It is essential for the sensual element to be included in some way or another in any work of art.’

These words were written by Mark Rothko, the most sensual of abstract artists (in his paintings, at any rate).

The sensual dimension is vitally important to art exhibitions like it is to the artwork itself.

The exhibition is that decisive moment that allows you to understand how an artist creates, how he evolves, how his life can influence his work and, above all, whether he is relevant or not (you’re allowed to change your mind from one exhibition to the next) through the twists and turns of art history.


A successful exhibition is not a grouping of famous names, nor is it a performance about the number of works that one has managed to borrow.

It is the combination of the works of art themselves and the coherent hanging that narrates and completes the former through the spatial organisation of its subject.

It is theory put into space.

But there is a world of difference between theory and questions of space.

At the Royal Academy in London, David Anfam, a specialist in Abstract Expressionists and especially in Rothko is co-curator of a huge feat of an exhibition, bringing together a total of 150 works to illustrate its subject.
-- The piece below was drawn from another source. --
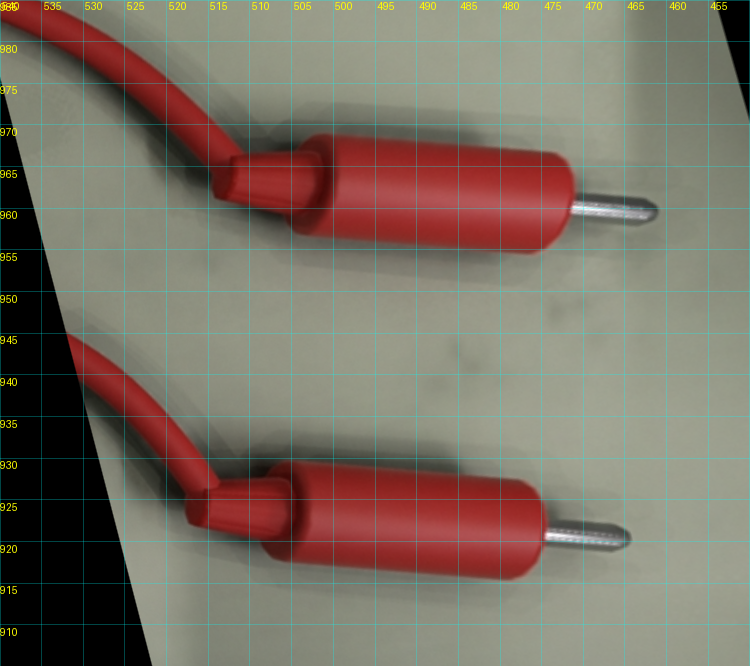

Some groups of works  gathered for the occasion like the Clyfford Stills  and the Pollocks are exceptional.

Rarely do feel, as you do here, the dance that Pollock conveys in painting.
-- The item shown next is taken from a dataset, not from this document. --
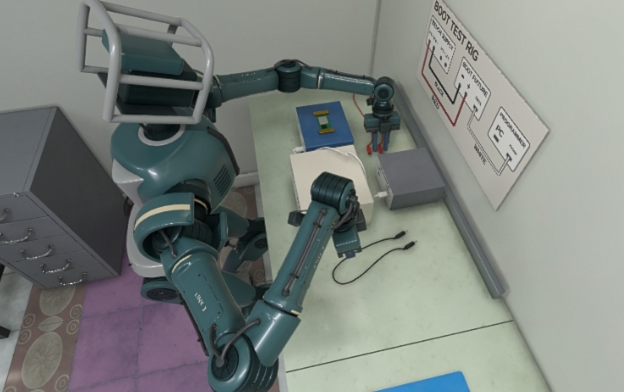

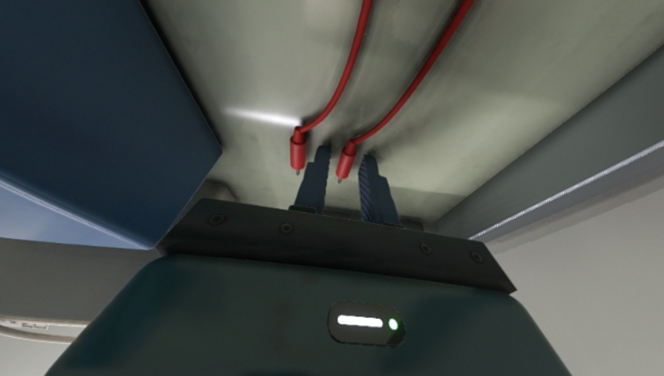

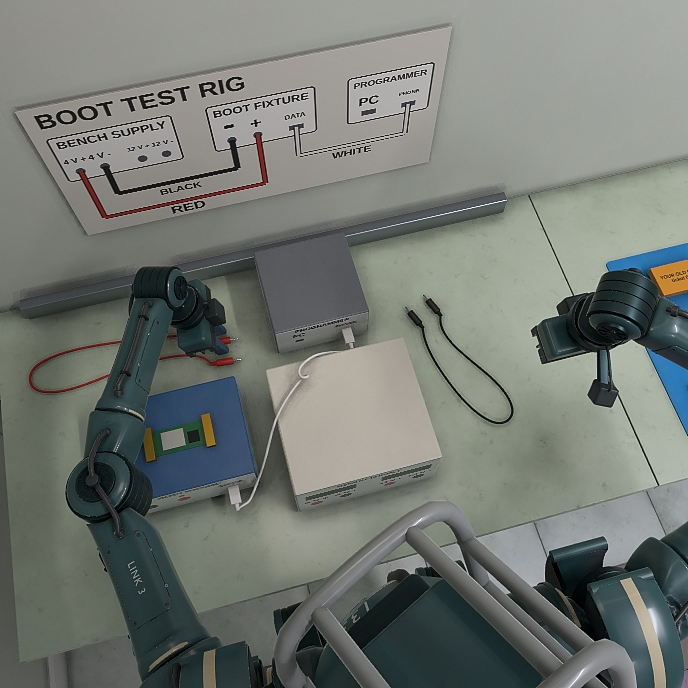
In the space dedicated to  Pollock , you can read the following about the drip paintings (that include the extraordinary six-metre-long ‘Mural’ (1959) which made the journey from Iowa City and the ‘Blue Poles’ (1952) all the way from Canberra): ‘Pollock described these extraordinary traceries as energy and motion made visible, memories arrested in space’.

The exhibition contains 19 works by Jackson Pollock.
In the press release, the curator declares: ‘[the exhibition] brings together some of the most iconic works from around the world in a display that is unlikely to be repeated in our lifetime.’

I’ve rarely heard so much ‘cooing’ from visitors as I did about this exhibition.

It is  imagined in such a way that the rooms or sections of rooms are organised chronologically, here by artist, there by style, and at other times in the confrontation of sculpture and painting.

Take for example Franz Kline: if one room titled ‘Violent Mark’ is almost exclusively dedicated to him, he can also be located in Room 1 (Introduction and Early Work) and in Room 9 (Darkness Visible). It is perhaps in relation to this artist that you feel most violently the distinct lack of space.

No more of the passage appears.